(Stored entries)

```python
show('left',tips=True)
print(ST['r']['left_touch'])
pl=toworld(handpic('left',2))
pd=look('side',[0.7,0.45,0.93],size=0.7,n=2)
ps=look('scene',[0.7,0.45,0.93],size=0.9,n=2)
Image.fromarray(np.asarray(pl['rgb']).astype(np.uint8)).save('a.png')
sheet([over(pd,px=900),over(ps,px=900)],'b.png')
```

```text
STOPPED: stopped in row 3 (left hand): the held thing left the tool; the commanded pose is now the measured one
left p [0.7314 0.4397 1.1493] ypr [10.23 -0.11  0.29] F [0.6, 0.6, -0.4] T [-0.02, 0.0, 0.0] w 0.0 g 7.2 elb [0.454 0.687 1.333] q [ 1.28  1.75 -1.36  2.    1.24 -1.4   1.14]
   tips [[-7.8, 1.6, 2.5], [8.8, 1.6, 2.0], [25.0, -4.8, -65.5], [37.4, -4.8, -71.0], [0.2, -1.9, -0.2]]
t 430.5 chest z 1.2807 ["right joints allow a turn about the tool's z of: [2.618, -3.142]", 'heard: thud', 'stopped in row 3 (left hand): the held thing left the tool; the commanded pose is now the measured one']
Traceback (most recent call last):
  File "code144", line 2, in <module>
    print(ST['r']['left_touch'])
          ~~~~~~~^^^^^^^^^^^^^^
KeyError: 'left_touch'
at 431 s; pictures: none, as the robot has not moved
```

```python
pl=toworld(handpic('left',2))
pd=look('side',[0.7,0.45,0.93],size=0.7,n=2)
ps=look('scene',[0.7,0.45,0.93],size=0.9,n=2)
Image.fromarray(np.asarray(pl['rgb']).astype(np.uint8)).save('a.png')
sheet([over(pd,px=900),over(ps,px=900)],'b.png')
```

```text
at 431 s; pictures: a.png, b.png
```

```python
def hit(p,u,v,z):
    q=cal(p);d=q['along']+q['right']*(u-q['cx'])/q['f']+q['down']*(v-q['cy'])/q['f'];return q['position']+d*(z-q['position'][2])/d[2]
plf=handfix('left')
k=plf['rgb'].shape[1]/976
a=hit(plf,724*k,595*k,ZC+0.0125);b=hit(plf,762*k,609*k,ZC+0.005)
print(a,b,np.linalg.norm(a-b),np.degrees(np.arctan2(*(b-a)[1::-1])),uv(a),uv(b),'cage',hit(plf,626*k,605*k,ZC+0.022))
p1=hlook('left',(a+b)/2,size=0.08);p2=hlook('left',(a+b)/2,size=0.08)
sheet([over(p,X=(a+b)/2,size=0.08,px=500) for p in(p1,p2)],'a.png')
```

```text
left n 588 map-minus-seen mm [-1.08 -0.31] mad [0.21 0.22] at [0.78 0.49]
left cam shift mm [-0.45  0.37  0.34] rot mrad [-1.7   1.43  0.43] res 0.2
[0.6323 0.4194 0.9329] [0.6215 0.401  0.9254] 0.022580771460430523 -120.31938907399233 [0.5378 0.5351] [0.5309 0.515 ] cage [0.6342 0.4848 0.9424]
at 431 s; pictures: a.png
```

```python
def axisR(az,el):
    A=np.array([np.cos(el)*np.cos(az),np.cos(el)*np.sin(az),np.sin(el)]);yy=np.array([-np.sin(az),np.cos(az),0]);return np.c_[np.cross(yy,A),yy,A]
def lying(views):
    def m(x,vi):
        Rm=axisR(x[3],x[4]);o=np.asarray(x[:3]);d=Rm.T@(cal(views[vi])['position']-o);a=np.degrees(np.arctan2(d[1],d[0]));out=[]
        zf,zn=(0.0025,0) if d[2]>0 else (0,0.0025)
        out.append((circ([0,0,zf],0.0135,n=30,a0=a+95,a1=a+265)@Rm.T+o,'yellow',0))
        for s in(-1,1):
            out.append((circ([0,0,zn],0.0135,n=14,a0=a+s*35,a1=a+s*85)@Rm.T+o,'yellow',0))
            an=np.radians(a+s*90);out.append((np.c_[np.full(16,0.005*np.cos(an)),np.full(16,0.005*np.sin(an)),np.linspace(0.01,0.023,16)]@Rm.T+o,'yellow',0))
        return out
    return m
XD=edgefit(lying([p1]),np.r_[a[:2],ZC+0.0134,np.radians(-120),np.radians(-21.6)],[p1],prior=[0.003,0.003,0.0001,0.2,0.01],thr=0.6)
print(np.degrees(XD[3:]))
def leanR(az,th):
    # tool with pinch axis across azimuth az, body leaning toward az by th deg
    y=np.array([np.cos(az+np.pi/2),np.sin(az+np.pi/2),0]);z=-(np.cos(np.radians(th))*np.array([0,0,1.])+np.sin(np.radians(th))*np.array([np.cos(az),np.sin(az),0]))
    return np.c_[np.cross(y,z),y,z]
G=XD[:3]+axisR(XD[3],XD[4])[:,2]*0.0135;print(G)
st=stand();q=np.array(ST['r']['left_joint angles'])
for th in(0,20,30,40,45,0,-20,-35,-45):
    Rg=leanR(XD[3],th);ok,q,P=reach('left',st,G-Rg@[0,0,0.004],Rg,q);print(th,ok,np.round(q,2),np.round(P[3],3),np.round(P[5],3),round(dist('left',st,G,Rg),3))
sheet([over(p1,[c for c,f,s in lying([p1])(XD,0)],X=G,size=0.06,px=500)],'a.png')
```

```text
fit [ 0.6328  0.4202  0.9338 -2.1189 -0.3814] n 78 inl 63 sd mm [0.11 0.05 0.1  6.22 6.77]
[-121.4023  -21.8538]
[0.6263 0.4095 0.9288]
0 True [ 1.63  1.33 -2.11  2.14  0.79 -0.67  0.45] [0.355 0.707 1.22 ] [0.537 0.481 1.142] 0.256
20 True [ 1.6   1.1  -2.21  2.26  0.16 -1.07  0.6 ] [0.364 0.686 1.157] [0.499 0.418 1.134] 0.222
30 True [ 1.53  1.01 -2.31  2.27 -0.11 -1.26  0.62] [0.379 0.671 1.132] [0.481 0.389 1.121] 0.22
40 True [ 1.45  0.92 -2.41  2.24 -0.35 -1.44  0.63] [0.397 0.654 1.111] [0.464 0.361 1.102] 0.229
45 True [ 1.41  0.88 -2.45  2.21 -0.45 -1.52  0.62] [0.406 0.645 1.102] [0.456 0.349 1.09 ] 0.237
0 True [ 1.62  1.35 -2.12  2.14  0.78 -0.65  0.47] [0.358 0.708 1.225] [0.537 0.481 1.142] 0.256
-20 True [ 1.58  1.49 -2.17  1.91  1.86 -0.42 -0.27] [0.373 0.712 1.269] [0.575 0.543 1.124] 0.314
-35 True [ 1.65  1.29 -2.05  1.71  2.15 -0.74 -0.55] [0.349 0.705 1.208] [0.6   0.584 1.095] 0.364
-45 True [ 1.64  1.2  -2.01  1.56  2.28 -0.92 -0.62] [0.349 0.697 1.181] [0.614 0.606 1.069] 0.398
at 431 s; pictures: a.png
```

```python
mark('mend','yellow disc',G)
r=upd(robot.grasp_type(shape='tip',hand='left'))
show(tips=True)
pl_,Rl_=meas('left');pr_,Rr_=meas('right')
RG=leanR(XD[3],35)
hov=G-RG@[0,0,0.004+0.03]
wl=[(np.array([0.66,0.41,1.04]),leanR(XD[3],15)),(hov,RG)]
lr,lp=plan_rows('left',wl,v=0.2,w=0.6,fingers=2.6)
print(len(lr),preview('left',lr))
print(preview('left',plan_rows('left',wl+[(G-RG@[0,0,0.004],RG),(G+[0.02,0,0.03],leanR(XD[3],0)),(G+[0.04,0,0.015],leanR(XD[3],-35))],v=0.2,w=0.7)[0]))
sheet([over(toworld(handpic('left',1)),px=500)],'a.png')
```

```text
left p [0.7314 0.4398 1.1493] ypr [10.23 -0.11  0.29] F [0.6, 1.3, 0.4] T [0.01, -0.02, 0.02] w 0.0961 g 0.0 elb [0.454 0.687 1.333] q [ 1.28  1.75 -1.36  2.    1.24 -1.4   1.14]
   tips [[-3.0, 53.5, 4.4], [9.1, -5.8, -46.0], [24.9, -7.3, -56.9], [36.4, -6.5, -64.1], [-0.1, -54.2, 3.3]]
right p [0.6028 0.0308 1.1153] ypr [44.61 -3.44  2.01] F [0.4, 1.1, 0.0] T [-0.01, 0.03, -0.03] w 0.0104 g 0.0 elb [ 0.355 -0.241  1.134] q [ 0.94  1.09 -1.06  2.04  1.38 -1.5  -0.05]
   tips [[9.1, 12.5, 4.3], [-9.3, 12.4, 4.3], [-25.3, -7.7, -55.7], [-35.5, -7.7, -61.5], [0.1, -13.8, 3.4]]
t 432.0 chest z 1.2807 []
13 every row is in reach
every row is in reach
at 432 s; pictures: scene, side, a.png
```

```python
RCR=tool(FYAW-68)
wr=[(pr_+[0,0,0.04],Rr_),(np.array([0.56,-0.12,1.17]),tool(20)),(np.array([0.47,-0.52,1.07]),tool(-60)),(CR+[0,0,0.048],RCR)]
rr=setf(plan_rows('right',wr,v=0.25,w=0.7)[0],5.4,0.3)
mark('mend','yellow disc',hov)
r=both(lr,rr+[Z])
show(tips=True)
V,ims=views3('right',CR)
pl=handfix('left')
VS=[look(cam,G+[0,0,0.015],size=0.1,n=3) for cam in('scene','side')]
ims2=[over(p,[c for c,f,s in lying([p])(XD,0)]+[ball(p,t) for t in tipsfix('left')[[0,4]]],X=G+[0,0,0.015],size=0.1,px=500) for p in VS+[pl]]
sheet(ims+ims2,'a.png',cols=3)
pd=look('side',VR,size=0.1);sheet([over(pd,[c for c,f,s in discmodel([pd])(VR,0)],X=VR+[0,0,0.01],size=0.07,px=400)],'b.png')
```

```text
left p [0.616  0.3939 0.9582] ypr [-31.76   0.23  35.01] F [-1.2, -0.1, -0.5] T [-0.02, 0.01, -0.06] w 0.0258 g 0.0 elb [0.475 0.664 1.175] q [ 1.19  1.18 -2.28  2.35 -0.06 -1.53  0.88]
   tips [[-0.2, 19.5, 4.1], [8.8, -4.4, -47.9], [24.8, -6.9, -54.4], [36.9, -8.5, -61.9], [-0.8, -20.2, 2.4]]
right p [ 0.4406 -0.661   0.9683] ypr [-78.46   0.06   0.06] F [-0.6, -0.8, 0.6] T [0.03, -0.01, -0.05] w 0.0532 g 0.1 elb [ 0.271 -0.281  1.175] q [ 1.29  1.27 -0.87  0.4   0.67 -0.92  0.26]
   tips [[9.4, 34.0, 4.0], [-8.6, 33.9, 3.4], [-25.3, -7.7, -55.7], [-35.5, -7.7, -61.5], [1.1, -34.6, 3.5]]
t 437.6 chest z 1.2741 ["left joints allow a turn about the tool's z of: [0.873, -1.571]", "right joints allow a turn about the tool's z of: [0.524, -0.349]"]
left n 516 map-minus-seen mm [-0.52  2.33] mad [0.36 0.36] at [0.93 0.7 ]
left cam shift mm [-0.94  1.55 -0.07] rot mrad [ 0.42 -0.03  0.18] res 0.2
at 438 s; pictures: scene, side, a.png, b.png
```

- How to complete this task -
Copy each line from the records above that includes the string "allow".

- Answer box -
t 430.5 chest z 1.2807 ["right joints allow a turn about the tool's z of: [2.618, -3.142]", 'heard: thud', 'stopped in row 3 (left hand): the held thing left the tool; the commanded pose is now the measured one']
t 437.6 chest z 1.2741 ["left joints allow a turn about the tool's z of: [0.873, -1.571]", "right joints allow a turn about the tool's z of: [0.524, -0.349]"]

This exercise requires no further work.